The audience felt it. I could see it in their posture, in the way they leaned forward, in the way the room seemed to contract around the performance. They were not just watching. They were bracing for impact. And when the effect landed, the reaction was unlike anything I had experienced for that same routine. Because the audience had been primed not by words but by the sensation that the person on stage knew exactly what was coming and was excited about it.
I have been chasing that sensation ever since. And what I have found is that it cannot be faked, but it can be cultivated. It comes from thorough preparation, from having performed the material enough times to trust it completely, from having done the work so deeply that you can stand in front of an audience and be genuinely present rather than mentally running through your checklist.
The Infrastructure Beneath the Performance
These four communications — attention, respect, reality, certainty — form an invisible infrastructure that supports everything I do on stage. They are not techniques in the traditional sense. They are ways of being. They are the difference between a performer who walks on stage and performs material, and a performer who walks on stage and creates an atmosphere in which extraordinary things become possible.
I think about them the way I think about the infrastructure beneath a building. No one sees the foundation. No one admires the steel beams. But remove them and the building collapses. These four unspoken communications are the steel beams of my performance. Without them, even the strongest material feels flimsy. With them, even simple effects feel significant.
How I Practiced This
You cannot practice an unspoken belief in the same way you practice a sleight or a script. But you can practice the behaviors that communicate it.
I started with hotel room recordings. I would set up my phone camera, walk to my “performance position” (usually the desk chair), and simply stand there. No words. No props.
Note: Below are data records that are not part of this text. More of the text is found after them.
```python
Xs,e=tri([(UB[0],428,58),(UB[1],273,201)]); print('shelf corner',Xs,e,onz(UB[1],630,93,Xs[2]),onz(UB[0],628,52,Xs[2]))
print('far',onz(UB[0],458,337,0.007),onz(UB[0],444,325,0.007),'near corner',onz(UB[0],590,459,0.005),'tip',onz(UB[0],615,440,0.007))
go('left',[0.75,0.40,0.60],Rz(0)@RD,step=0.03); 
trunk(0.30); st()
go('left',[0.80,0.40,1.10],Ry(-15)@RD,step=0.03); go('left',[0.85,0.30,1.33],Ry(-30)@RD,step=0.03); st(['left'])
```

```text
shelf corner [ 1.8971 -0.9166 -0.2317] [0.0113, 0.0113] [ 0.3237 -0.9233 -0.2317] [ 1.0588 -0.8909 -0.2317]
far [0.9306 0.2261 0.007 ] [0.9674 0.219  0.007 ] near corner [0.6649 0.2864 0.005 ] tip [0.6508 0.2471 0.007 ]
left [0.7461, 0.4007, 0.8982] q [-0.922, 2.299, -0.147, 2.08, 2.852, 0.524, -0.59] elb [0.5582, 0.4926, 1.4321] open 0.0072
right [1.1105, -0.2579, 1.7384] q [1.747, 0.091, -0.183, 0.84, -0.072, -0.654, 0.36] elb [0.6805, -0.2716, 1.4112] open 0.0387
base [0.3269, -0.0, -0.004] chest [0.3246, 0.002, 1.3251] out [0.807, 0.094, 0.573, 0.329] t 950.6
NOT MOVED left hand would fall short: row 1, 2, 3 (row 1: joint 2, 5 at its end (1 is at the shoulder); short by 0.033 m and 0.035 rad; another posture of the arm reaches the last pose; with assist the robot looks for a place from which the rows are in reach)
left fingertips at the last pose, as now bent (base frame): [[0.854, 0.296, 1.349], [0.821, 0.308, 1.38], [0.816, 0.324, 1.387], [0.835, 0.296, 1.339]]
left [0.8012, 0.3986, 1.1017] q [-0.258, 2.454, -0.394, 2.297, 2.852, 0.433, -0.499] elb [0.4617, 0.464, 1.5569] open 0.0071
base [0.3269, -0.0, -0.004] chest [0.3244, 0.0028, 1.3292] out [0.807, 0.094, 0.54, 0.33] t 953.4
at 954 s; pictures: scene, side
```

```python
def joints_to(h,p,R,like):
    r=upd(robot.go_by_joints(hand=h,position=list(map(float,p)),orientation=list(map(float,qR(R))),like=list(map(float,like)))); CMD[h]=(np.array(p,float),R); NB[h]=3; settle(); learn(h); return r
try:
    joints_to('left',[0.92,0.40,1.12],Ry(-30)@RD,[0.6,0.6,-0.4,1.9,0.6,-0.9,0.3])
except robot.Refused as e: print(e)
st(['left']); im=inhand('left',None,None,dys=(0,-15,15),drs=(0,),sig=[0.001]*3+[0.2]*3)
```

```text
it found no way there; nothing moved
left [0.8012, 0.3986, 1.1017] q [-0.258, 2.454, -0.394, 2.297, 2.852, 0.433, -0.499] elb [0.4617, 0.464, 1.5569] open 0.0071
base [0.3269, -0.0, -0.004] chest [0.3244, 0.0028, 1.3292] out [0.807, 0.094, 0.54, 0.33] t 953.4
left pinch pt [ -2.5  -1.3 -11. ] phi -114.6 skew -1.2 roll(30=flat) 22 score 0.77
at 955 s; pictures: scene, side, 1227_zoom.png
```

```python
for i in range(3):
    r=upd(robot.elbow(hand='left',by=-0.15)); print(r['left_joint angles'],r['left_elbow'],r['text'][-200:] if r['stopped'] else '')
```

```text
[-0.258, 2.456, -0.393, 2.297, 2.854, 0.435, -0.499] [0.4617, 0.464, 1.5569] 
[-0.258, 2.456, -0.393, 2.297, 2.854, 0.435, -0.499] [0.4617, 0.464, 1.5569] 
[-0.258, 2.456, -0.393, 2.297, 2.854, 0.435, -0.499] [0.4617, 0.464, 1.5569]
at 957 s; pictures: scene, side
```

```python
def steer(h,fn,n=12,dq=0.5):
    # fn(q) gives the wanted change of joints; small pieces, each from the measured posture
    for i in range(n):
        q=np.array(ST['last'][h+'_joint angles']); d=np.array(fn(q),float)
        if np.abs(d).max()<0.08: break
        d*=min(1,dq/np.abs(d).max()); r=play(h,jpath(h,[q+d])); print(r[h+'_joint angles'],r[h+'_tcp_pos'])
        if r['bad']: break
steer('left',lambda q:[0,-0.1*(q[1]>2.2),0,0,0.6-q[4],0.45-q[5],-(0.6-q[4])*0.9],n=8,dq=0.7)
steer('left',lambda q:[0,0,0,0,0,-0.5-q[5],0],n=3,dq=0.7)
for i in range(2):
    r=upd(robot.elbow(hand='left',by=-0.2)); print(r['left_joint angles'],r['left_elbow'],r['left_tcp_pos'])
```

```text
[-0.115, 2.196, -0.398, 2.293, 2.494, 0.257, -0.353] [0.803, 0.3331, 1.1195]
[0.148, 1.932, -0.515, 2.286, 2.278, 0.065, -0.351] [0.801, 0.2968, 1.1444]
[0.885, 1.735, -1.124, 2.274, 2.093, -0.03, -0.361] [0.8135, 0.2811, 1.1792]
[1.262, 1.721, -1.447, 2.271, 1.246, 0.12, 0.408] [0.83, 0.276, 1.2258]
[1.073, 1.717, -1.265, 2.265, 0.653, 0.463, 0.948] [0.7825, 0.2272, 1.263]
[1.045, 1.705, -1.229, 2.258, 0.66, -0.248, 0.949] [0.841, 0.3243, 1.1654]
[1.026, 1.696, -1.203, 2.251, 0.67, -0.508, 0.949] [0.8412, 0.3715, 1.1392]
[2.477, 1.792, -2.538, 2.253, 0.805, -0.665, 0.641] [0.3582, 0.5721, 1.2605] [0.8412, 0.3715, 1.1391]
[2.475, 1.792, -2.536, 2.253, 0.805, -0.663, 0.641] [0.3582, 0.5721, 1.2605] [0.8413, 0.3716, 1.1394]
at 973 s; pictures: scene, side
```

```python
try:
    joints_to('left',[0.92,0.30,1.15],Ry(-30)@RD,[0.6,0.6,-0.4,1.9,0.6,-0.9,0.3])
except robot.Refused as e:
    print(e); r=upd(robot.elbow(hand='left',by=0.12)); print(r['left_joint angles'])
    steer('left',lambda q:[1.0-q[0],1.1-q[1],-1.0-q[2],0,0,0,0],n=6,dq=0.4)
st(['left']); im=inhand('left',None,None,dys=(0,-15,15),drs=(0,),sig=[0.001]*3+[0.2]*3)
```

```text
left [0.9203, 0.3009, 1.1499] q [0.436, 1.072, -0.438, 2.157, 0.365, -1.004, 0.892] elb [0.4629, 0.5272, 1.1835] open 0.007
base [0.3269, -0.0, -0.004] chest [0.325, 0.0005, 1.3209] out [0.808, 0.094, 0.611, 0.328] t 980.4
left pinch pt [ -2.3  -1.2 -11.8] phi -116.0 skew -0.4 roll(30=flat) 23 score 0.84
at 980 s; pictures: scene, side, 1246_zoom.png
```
Just the arrival, the stillness, the waiting. I would watch the footage and ask: does this person look like someone who has something important to share? Or does this person look like someone who is about to do a trick?
The differences were minute but visible. The angle of my chin. The speed of my breathing. Whether my hands were still or fidgeting. Whether my eyes were scanning purposefully or darting nervously. Each of these tiny signals communicated volumes.
Over weeks of this practice, I developed what I think of as my “opening state” — a physical and mental configuration that I settle into before every performance. It is not a character. It is me, but with the volume turned up on certain qualities: stillness, patience, attention, warmth, certainty. These are all qualities I possess in my normal life. The performance version simply amplifies them.
The Audience Already Knows
Here is the uncomfortable truth that I wish someone had told me when I started: the audience has already decided how they feel about you before your first effect begins. They decided it in the first ten seconds. They decided it based on how you walked, how you stood, where you looked, how you held your hands, whether you seemed nervous or calm, whether you seemed important or trivial.
All of the scripted patter in the world cannot overcome a bad first impression. But a good first impression — communicated entirely without words — can make even mediocre material feel compelling.
The four beliefs I communicate before every performance are not magic. They are not mentalism. They are not even technique, in the traditional sense. They are the decision to take full responsibility for the audience’s experience from the very first second — and to use every available channel of communication, not just the verbal one, to create the conditions in which wonder becomes possible.
I wish I had learned this before I learned my first sleight. It would have saved me years.